The Hermitage Of St John Redcliffe

At the bottom of Redcliffe Hill on the Western side of the roundabout is a small park - which in 1665 was granted to the Society of Friends (Quakers) by King Charles II as a burial ground. Towards the rear of the park, partially obscured by trees and shrubbery is a cliff face and in this face is a small archway which leads to a small cave hewn out of the red sandstone. This cave is known as St John’s Hermitage, where in 1346 Thomas Lord Berkeley placed John Sparkes, a Hermit, to pray for him and his family. This small cave was still inhabited in 1648 and on the right hand side of the chamber is a memorial tablet - "Here Lyeth the Body of Christopher the Monk or Christopher Birrchhead of this city Marriner who died the 16 Day of the 8th month in 1669."


Behind the green door (now a barred gate) of the Hermitage is a 12 foot diameter cavern some 8 feet high with a rough seat carved in the red sandstone. It is the first reference to the caves 1346!

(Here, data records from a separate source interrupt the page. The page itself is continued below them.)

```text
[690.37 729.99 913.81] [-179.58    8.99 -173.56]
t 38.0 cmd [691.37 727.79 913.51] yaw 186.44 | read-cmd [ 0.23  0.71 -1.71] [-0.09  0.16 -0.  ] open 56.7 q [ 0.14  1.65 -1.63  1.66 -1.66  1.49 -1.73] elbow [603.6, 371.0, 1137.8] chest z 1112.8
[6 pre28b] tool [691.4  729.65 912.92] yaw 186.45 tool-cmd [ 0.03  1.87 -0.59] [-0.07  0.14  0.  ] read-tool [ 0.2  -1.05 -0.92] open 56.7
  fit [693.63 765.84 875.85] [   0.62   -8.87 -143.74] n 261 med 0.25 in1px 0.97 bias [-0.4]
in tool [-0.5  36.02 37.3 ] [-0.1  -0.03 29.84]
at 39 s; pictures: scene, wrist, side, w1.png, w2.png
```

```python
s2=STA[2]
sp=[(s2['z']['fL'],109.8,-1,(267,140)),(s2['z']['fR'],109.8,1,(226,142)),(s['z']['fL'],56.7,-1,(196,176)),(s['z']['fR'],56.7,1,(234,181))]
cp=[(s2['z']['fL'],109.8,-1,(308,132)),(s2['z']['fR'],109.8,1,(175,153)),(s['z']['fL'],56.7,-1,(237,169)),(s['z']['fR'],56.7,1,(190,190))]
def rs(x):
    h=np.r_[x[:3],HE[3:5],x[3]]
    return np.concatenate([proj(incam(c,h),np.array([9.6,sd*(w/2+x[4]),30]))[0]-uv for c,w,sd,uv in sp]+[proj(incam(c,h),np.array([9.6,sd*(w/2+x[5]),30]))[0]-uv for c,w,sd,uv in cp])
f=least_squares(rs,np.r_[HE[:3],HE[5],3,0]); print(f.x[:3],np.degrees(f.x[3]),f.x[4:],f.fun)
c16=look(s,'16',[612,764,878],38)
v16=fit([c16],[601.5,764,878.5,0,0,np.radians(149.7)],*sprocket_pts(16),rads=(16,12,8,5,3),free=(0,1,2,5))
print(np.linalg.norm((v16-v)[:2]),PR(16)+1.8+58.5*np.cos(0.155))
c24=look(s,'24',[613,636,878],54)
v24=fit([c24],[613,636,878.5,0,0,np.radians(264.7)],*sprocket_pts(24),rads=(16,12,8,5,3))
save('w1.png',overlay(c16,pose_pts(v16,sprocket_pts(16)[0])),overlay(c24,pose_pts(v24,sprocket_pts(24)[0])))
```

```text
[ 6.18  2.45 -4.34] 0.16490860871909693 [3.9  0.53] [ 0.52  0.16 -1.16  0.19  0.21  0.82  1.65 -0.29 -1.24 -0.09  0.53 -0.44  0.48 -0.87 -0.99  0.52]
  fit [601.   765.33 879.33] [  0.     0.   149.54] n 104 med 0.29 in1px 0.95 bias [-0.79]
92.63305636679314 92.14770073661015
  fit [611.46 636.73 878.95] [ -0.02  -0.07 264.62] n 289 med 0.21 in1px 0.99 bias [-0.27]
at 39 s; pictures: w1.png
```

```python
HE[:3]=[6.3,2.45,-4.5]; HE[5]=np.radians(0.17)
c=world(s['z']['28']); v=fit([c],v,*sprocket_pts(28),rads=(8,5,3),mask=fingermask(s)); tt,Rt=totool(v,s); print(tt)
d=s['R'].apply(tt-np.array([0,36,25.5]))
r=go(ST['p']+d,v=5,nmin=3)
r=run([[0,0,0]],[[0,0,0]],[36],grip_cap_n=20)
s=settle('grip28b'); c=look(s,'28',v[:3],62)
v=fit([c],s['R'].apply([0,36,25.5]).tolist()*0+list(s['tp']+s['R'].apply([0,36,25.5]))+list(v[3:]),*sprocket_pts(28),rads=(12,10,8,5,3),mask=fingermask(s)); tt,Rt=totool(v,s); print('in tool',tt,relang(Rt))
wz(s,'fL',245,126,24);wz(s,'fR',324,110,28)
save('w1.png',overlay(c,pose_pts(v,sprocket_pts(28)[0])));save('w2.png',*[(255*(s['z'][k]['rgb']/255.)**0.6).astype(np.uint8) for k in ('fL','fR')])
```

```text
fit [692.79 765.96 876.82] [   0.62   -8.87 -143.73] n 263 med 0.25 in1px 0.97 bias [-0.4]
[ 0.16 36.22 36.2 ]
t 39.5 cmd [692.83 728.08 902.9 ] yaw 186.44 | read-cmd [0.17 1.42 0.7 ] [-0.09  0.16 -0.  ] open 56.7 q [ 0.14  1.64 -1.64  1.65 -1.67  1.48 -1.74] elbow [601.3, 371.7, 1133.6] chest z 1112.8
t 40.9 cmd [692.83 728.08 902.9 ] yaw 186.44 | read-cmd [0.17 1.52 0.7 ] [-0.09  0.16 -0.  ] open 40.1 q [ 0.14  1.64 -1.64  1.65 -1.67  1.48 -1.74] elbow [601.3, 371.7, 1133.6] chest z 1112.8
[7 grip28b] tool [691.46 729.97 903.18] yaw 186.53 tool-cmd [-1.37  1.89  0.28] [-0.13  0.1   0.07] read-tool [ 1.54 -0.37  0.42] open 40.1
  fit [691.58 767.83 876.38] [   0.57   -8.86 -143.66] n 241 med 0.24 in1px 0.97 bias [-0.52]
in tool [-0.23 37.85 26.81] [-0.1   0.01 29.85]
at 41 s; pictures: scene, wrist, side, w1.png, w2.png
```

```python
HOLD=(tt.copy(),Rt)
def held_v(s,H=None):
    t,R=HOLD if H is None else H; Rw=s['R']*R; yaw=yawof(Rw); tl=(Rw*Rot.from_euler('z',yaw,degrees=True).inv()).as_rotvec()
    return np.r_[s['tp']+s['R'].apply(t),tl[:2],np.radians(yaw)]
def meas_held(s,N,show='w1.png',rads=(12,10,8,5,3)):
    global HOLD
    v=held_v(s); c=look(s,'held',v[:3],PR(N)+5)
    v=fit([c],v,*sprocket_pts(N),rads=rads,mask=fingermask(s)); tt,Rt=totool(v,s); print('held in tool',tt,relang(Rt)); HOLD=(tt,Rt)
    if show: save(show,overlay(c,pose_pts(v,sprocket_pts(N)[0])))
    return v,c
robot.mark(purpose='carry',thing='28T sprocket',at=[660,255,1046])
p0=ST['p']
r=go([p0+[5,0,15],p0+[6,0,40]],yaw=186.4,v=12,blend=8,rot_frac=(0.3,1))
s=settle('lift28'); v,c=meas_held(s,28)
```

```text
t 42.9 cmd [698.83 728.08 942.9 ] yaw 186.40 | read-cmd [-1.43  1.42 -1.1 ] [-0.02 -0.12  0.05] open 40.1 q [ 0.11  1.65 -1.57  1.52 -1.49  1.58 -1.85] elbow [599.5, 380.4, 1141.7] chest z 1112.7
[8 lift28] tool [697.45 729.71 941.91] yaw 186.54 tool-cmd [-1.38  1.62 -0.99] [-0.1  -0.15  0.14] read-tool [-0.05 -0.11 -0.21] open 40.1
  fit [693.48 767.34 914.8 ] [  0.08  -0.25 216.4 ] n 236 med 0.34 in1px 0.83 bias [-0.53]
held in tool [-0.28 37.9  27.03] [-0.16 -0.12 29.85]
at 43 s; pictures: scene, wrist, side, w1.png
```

We now move on to the late 1960’s and it is decided to build a Pub on Redcliffe Parade, in fact directly above the caves The Merchant Venturer now called the Colosseum. As usual in the construction of a building the first task was to dig the foundations. To their surprise they found the caves! To make good involved drilling eight large holes and filling them with concrete to form a stable foundation for the pub. So you look through the little grill window into the 1346 Hermitage and you see the Old Quaker gravestones on the floor and the late 1960’s concrete ruining this antiquity.